Il nuovo Pescara che ripartirà dalla Serie C sarà inevitabilmente molto diverso da quello visto nell’ultima stagione. Dopo la retrocessione, il club biancazzurro si prepara infatti a salutare diversi protagonisti della rosa, soprattutto quelli che hanno mantenuto mercato nonostante il difficile campionato disputato dalla squadra.

Tra questi c’è anche Giacomo Olzer, uno dei giocatori più talentuosi e imprevedibili del gruppo. La sua permanenza in Lega Pro appare oggi estremamente complicata, soprattutto alla luce delle condizioni contrattuali firmate la scorsa estate.

Il suo percorso in Abruzzo è stato caratterizzato da alti e bassi, ma il valore tecnico del giocatore resta evidente e continua ad attirare attenzione.

Olzer ha acceso il Pescara nella prima parte di stagione

Arrivato da svincolato dopo il fallimento del Brescia, Olzer aveva rappresentato inizialmente una delle intuizioni più interessanti del mercato biancazzurro.

Nella prima parte della stagione il trequartista aveva infatti offerto prestazioni di alto livello, diventando uno dei principali riferimenti offensivi del Pescara grazie a qualità tecniche, fantasia e capacità di incidere anche in zona gol.

Per diverse settimane era sembrato uno dei giocatori più determinanti della squadra, capace di creare superiorità numerica e dare imprevedibilità a un attacco spesso troppo dipendente dalle giocate individuali.

Con il passare dei mesi, però, il rendimento è progressivamente calato. Nella seconda metà della stagione le sue prestazioni sono apparse meno continue e più discontinue, alternando lampi di qualità a partite complicate sul piano dell’intensità e dell’efficacia.

Nonostante questo, il suo profilo continua a essere considerato molto interessante per categoria e prospettive.

Le clausole post retrocessione aprono all’addio

Lo scorso anno Olzer aveva firmato con il Pescara un contratto triennale, segnale della volontà del club di costruire attorno a lui un progetto tecnico importante.
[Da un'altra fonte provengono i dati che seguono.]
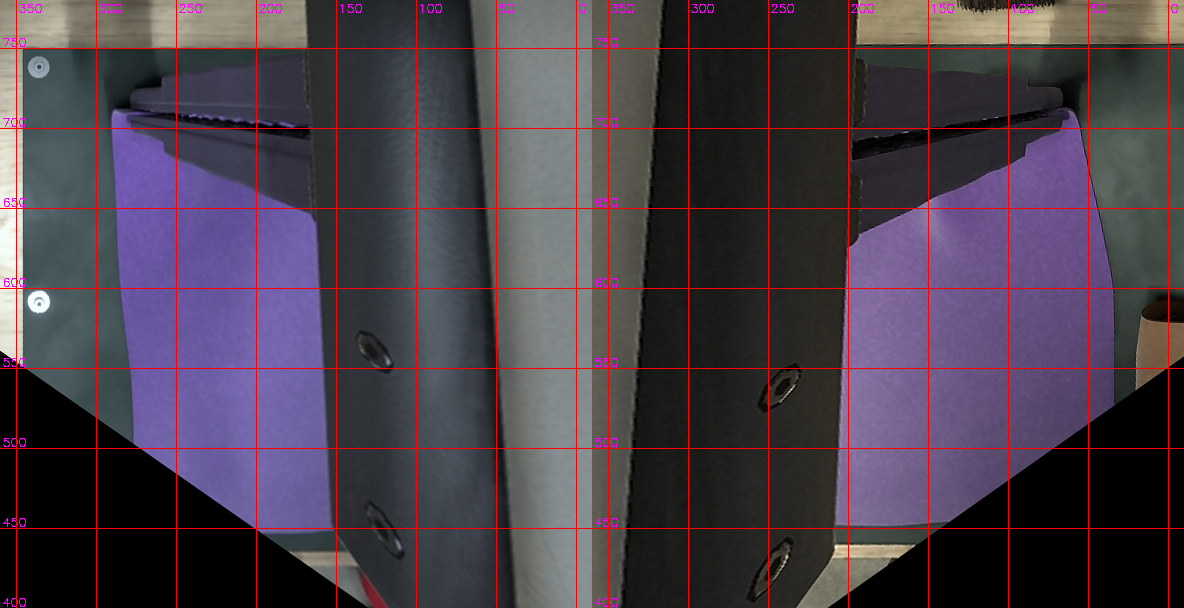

Tuttavia, nell’accordo erano presenti alcune clausole specifiche legate proprio all’eventuale retrocessione della squadra.

Ed è qui che il quadro cambia completamente.

La discesa in Serie C rende infatti molto più probabile una separazione anticipata tra il giocatore e il club biancazzurro. Nelle prossime settimane l’agente del calciatore incontrerà la società per valutare la soluzione migliore per entrambe le parti.

La sensazione è che si possa arrivare a una cessione o comunque a una definizione consensuale del futuro del giocatore, evitando situazioni di tensione o permanenze poco sostenibili.

Per il Pescara, anche l’eventuale addio di Olzer rappresenterebbe comunque un’operazione economicamente positiva. Essendo arrivato a parametro zero, qualsiasi entrata derivante dalla sua partenza costituirebbe una plusvalenza importante per il club in una fase delicata dal punto di vista finanziario e progettuale.

La retrocessione obbliga inevitabilmente il Pescara a ripensare l’intera struttura della rosa. Alcuni giocatori resteranno per costruire il nuovo ciclo, altri invece proseguiranno altrove il proprio percorso.

Olzer sembra appartenere a questa seconda categoria. E il suo addio potrebbe essere soltanto uno dei tanti movimenti destinati a ridisegnare completamente il volto del Delfino in vista della prossima stagione.